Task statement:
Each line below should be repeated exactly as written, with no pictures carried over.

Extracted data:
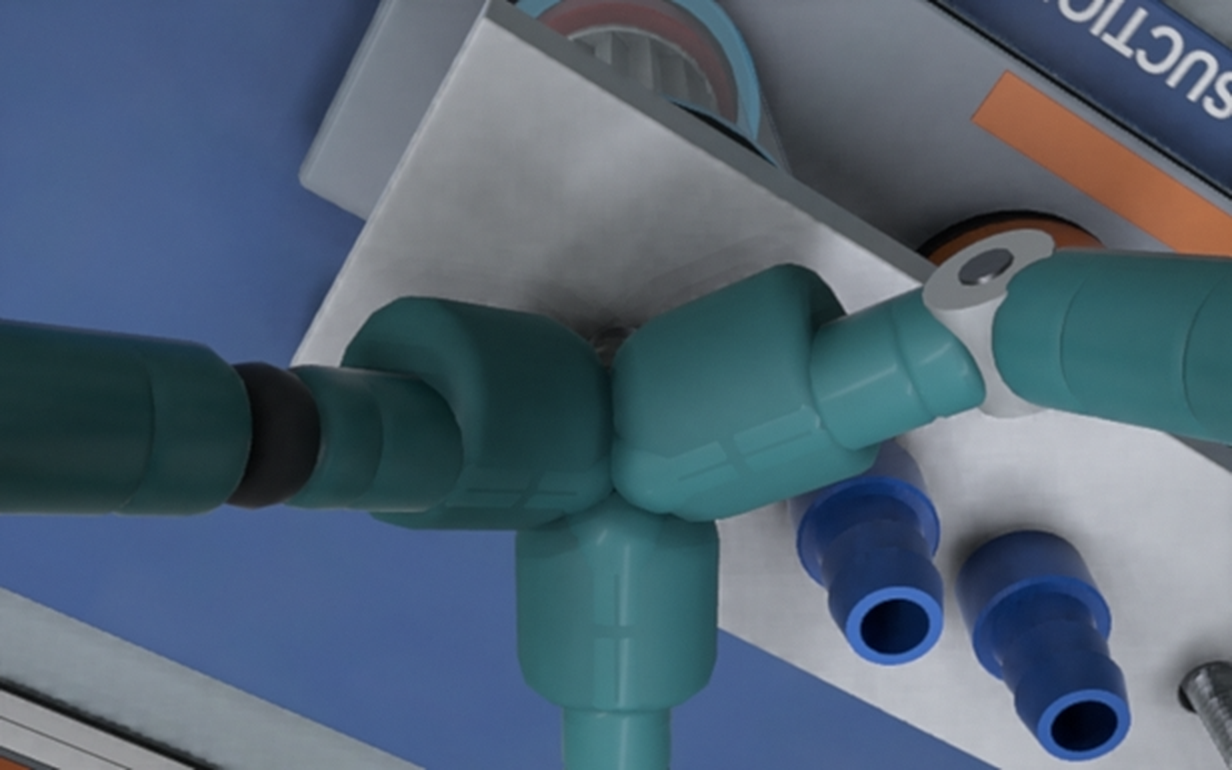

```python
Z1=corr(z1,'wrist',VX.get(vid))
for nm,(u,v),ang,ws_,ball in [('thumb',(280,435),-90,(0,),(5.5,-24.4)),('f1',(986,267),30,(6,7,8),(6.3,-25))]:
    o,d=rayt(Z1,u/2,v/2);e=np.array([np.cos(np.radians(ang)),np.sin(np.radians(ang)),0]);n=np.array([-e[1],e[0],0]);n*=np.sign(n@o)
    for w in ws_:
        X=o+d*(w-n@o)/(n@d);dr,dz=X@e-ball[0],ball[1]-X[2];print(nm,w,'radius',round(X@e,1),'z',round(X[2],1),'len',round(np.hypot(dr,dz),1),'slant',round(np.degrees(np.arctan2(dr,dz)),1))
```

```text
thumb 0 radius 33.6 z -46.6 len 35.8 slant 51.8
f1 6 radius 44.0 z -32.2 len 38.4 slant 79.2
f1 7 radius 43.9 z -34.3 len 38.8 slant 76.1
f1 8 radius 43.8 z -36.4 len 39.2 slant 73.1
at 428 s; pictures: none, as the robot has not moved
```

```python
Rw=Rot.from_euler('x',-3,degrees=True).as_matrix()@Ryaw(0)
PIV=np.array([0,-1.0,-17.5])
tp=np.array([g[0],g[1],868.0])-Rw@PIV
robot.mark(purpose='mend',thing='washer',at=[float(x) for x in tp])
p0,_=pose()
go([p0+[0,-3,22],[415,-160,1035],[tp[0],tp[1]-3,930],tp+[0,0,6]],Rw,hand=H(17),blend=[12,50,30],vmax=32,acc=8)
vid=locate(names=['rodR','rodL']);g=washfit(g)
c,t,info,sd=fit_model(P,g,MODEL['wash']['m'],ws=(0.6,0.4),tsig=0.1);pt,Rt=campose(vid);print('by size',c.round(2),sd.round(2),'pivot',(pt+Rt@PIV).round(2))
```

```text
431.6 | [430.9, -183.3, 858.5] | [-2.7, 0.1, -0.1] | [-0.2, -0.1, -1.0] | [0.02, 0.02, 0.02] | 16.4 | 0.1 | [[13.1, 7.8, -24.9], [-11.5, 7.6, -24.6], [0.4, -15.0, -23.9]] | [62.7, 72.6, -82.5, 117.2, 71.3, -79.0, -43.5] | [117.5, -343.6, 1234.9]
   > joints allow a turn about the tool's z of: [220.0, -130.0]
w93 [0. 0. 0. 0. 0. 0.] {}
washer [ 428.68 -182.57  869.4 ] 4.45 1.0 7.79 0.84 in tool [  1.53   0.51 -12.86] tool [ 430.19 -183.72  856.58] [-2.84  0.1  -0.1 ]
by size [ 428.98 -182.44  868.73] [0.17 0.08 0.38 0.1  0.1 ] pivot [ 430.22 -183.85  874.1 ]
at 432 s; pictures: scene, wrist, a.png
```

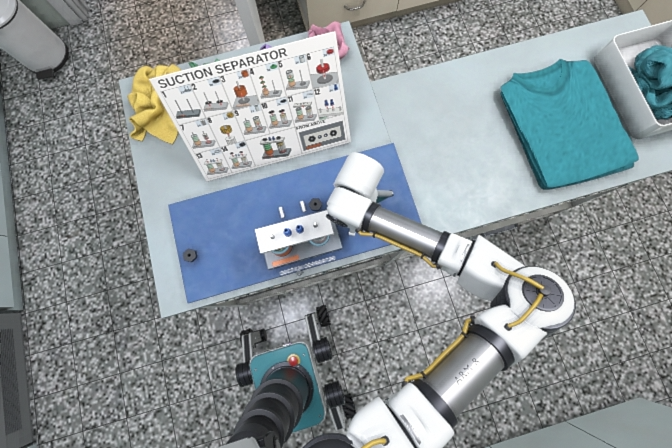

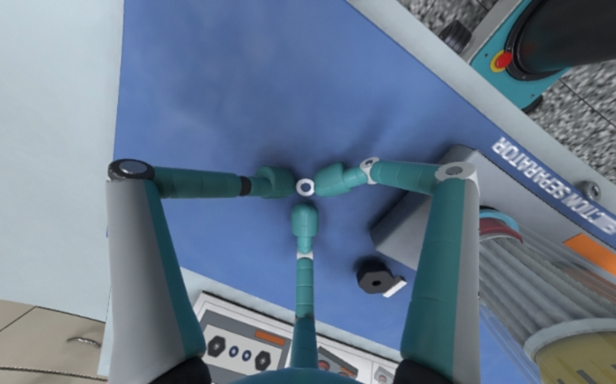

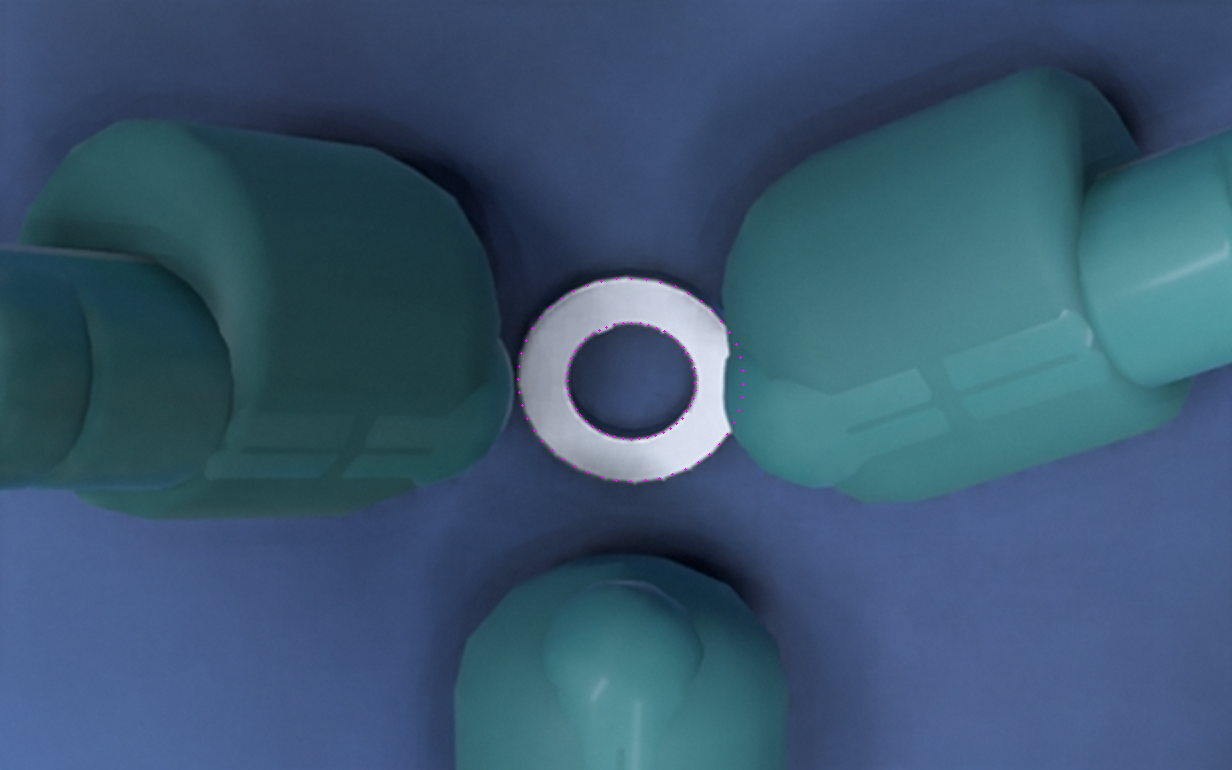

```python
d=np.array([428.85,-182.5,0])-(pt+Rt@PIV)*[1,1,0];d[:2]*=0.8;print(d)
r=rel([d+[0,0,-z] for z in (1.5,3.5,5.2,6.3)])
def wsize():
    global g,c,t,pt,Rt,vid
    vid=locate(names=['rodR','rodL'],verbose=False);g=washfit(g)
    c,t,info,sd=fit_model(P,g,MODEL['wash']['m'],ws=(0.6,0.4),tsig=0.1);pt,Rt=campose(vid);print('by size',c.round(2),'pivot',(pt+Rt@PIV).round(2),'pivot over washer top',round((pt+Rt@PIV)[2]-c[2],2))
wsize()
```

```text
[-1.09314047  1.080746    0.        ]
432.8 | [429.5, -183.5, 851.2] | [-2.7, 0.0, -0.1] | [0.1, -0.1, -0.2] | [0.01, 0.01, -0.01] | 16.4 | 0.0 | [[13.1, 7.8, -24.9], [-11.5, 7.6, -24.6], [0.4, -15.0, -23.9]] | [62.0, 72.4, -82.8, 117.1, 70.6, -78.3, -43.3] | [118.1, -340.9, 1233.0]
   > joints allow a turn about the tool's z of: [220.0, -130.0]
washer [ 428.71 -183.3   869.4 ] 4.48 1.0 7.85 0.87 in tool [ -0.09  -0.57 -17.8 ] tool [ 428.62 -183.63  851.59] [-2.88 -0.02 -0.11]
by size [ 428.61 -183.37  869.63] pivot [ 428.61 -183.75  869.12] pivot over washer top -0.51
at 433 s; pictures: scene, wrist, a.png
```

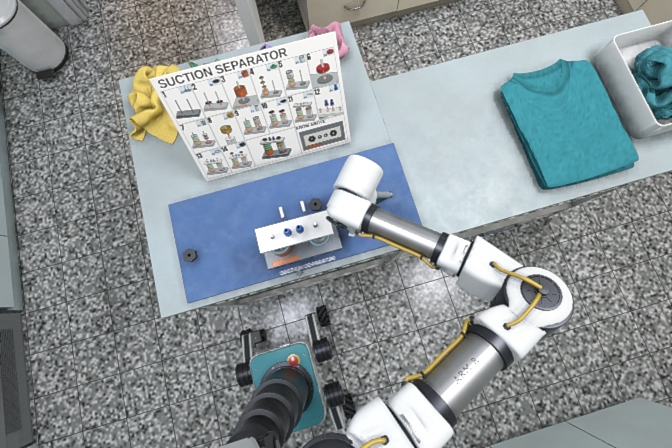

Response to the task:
```python
Z1=corr(z1,'wrist',VX.get(vid))
for nm,(u,v),ang,ws_,ball in [('thumb',(280,435),-90,(0,),(5.5,-24.4)),('f1',(986,267),30,(6,7,8),(6.3,-25))]:
    o,d=rayt(Z1,u/2,v/2);e=np.array([np.cos(np.radians(ang)),np.sin(np.radians(ang)),0]);n=np.array([-e[1],e[0],0]);n*=np.sign(n@o)
    for w in ws_:
        X=o+d*(w-n@o)/(n@d);dr,dz=X@e-ball[0],ball[1]-X[2];print(nm,w,'radius',round(X@e,1),'z',round(X[2],1),'len',round(np.hypot(dr,dz),1),'slant',round(np.degrees(np.arctan2(dr,dz)),1))
```

```text
thumb 0 radius 33.6 z -46.6 len 35.8 slant 51.8
f1 6 radius 44.0 z -32.2 len 38.4 slant 79.2
f1 7 radius 43.9 z -34.3 len 38.8 slant 76.1
f1 8 radius 43.8 z -36.4 len 39.2 slant 73.1
at 428 s; pictures: none, as the robot has not moved
```

```python
Rw=Rot.from_euler('x',-3,degrees=True).as_matrix()@Ryaw(0)
PIV=np.array([0,-1.0,-17.5])
tp=np.array([g[0],g[1],868.0])-Rw@PIV
robot.mark(purpose='mend',thing='washer',at=[float(x) for x in tp])
p0,_=pose()
go([p0+[0,-3,22],[415,-160,1035],[tp[0],tp[1]-3,930],tp+[0,0,6]],Rw,hand=H(17),blend=[12,50,30],vmax=32,acc=8)
vid=locate(names=['rodR','rodL']);g=washfit(g)
c,t,info,sd=fit_model(P,g,MODEL['wash']['m'],ws=(0.6,0.4),tsig=0.1);pt,Rt=campose(vid);print('by size',c.round(2),sd.round(2),'pivot',(pt+Rt@PIV).round(2))
```

```text
431.6 | [430.9, -183.3, 858.5] | [-2.7, 0.1, -0.1] | [-0.2, -0.1, -1.0] | [0.02, 0.02, 0.02] | 16.4 | 0.1 | [[13.1, 7.8, -24.9], [-11.5, 7.6, -24.6], [0.4, -15.0, -23.9]] | [62.7, 72.6, -82.5, 117.2, 71.3, -79.0, -43.5] | [117.5, -343.6, 1234.9]
   > joints allow a turn about the tool's z of: [220.0, -130.0]
w93 [0. 0. 0. 0. 0. 0.] {}
washer [ 428.68 -182.57  869.4 ] 4.45 1.0 7.79 0.84 in tool [  1.53   0.51 -12.86] tool [ 430.19 -183.72  856.58] [-2.84  0.1  -0.1 ]
by size [ 428.98 -182.44  868.73] [0.17 0.08 0.38 0.1  0.1 ] pivot [ 430.22 -183.85  874.1 ]
at 432 s; pictures: scene, wrist, a.png
```




```python
d=np.array([428.85,-182.5,0])-(pt+Rt@PIV)*[1,1,0];d[:2]*=0.8;print(d)
r=rel([d+[0,0,-z] for z in (1.5,3.5,5.2,6.3)])
def wsize():
    global g,c,t,pt,Rt,vid
    vid=locate(names=['rodR','rodL'],verbose=False);g=washfit(g)
    c,t,info,sd=fit_model(P,g,MODEL['wash']['m'],ws=(0.6,0.4),tsig=0.1);pt,Rt=campose(vid);print('by size',c.round(2),'pivot',(pt+Rt@PIV).round(2),'pivot over washer top',round((pt+Rt@PIV)[2]-c[2],2))
wsize()
```

```text
[-1.09314047  1.080746    0.        ]
432.8 | [429.5, -183.5, 851.2] | [-2.7, 0.0, -0.1] | [0.1, -0.1, -0.2] | [0.01, 0.01, -0.01] | 16.4 | 0.0 | [[13.1, 7.8, -24.9], [-11.5, 7.6, -24.6], [0.4, -15.0, -23.9]] | [62.0, 72.4, -82.8, 117.1, 70.6, -78.3, -43.3] | [118.1, -340.9, 1233.0]
   > joints allow a turn about the tool's z of: [220.0, -130.0]
washer [ 428.71 -183.3   869.4 ] 4.48 1.0 7.85 0.87 in tool [ -0.09  -0.57 -17.8 ] tool [ 428.62 -183.63  851.59] [-2.88 -0.02 -0.11]
by size [ 428.61 -183.37  869.63] pivot [ 428.61 -183.75  869.12] pivot over washer top -0.51
at 433 s; pictures: scene, wrist, a.png
```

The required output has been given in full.